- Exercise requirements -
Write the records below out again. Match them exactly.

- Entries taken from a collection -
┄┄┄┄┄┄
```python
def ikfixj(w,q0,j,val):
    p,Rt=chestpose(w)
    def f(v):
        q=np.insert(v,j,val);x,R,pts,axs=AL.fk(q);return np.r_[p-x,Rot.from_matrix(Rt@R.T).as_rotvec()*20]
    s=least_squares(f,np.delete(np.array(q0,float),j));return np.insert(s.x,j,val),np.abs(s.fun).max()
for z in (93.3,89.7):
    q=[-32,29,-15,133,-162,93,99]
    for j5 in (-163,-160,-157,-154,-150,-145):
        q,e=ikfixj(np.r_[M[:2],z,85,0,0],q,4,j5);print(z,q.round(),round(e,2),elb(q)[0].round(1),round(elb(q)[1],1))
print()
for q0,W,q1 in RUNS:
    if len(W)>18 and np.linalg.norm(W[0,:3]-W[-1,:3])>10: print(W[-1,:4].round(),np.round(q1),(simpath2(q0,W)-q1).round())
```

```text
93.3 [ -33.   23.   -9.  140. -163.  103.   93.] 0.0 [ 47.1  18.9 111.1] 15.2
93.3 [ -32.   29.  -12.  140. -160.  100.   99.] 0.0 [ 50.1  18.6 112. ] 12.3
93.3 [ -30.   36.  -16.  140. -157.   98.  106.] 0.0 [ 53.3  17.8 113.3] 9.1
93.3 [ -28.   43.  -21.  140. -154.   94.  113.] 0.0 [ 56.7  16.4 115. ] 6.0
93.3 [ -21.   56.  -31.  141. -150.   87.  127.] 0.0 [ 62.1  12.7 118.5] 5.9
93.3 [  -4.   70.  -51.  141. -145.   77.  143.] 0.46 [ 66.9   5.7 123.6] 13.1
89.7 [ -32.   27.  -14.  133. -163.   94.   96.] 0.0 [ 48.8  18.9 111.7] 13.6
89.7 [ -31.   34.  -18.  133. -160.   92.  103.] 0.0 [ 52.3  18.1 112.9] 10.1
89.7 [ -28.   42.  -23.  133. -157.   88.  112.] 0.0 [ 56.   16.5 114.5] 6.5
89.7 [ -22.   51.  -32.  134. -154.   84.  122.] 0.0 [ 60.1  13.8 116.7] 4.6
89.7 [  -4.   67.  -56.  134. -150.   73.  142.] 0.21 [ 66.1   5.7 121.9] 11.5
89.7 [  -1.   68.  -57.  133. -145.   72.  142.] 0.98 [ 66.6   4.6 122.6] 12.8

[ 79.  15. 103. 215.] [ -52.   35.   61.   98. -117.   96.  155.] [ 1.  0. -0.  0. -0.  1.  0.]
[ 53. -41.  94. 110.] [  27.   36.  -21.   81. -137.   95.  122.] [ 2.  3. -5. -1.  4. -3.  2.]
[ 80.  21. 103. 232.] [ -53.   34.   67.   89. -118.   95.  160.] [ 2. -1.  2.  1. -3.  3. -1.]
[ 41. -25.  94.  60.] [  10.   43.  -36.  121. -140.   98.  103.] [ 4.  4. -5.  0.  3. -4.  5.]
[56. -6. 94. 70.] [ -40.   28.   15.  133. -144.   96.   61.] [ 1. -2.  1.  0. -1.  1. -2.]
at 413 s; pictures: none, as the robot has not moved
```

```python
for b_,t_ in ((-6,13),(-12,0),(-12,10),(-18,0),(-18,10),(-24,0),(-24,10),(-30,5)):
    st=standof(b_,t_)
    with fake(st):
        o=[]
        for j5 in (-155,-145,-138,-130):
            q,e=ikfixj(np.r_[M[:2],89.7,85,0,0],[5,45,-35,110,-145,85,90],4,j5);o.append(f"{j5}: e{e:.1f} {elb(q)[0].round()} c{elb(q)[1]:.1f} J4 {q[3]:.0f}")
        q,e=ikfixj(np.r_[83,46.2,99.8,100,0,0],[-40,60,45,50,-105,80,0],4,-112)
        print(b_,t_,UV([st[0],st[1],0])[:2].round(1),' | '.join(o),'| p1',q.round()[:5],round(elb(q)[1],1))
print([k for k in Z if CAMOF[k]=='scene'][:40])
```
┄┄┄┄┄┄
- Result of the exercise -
```python
def ikfixj(w,q0,j,val):
    p,Rt=chestpose(w)
    def f(v):
        q=np.insert(v,j,val);x,R,pts,axs=AL.fk(q);return np.r_[p-x,Rot.from_matrix(Rt@R.T).as_rotvec()*20]
    s=least_squares(f,np.delete(np.array(q0,float),j));return np.insert(s.x,j,val),np.abs(s.fun).max()
for z in (93.3,89.7):
    q=[-32,29,-15,133,-162,93,99]
    for j5 in (-163,-160,-157,-154,-150,-145):
        q,e=ikfixj(np.r_[M[:2],z,85,0,0],q,4,j5);print(z,q.round(),round(e,2),elb(q)[0].round(1),round(elb(q)[1],1))
print()
for q0,W,q1 in RUNS:
    if len(W)>18 and np.linalg.norm(W[0,:3]-W[-1,:3])>10: print(W[-1,:4].round(),np.round(q1),(simpath2(q0,W)-q1).round())
```

```text
93.3 [ -33.   23.   -9.  140. -163.  103.   93.] 0.0 [ 47.1  18.9 111.1] 15.2
93.3 [ -32.   29.  -12.  140. -160.  100.   99.] 0.0 [ 50.1  18.6 112. ] 12.3
93.3 [ -30.   36.  -16.  140. -157.   98.  106.] 0.0 [ 53.3  17.8 113.3] 9.1
93.3 [ -28.   43.  -21.  140. -154.   94.  113.] 0.0 [ 56.7  16.4 115. ] 6.0
93.3 [ -21.   56.  -31.  141. -150.   87.  127.] 0.0 [ 62.1  12.7 118.5] 5.9
93.3 [  -4.   70.  -51.  141. -145.   77.  143.] 0.46 [ 66.9   5.7 123.6] 13.1
89.7 [ -32.   27.  -14.  133. -163.   94.   96.] 0.0 [ 48.8  18.9 111.7] 13.6
89.7 [ -31.   34.  -18.  133. -160.   92.  103.] 0.0 [ 52.3  18.1 112.9] 10.1
89.7 [ -28.   42.  -23.  133. -157.   88.  112.] 0.0 [ 56.   16.5 114.5] 6.5
89.7 [ -22.   51.  -32.  134. -154.   84.  122.] 0.0 [ 60.1  13.8 116.7] 4.6
89.7 [  -4.   67.  -56.  134. -150.   73.  142.] 0.21 [ 66.1   5.7 121.9] 11.5
89.7 [  -1.   68.  -57.  133. -145.   72.  142.] 0.98 [ 66.6   4.6 122.6] 12.8

[ 79.  15. 103. 215.] [ -52.   35.   61.   98. -117.   96.  155.] [ 1.  0. -0.  0. -0.  1.  0.]
[ 53. -41.  94. 110.] [  27.   36.  -21.   81. -137.   95.  122.] [ 2.  3. -5. -1.  4. -3.  2.]
[ 80.  21. 103. 232.] [ -53.   34.   67.   89. -118.   95.  160.] [ 2. -1.  2.  1. -3.  3. -1.]
[ 41. -25.  94.  60.] [  10.   43.  -36.  121. -140.   98.  103.] [ 4.  4. -5.  0.  3. -4.  5.]
[56. -6. 94. 70.] [ -40.   28.   15.  133. -144.   96.   61.] [ 1. -2.  1.  0. -1.  1. -2.]
at 413 s; pictures: none, as the robot has not moved
```

```python
for b_,t_ in ((-6,13),(-12,0),(-12,10),(-18,0),(-18,10),(-24,0),(-24,10),(-30,5)):
    st=standof(b_,t_)
    with fake(st):
        o=[]
        for j5 in (-155,-145,-138,-130):
            q,e=ikfixj(np.r_[M[:2],89.7,85,0,0],[5,45,-35,110,-145,85,90],4,j5);o.append(f"{j5}: e{e:.1f} {elb(q)[0].round()} c{elb(q)[1]:.1f} J4 {q[3]:.0f}")
        q,e=ikfixj(np.r_[83,46.2,99.8,100,0,0],[-40,60,45,50,-105,80,0],4,-112)
        print(b_,t_,UV([st[0],st[1],0])[:2].round(1),' | '.join(o),'| p1',q.round()[:5],round(elb(q)[1],1))
print([k for k in Z if CAMOF[k]=='scene'][:40])
```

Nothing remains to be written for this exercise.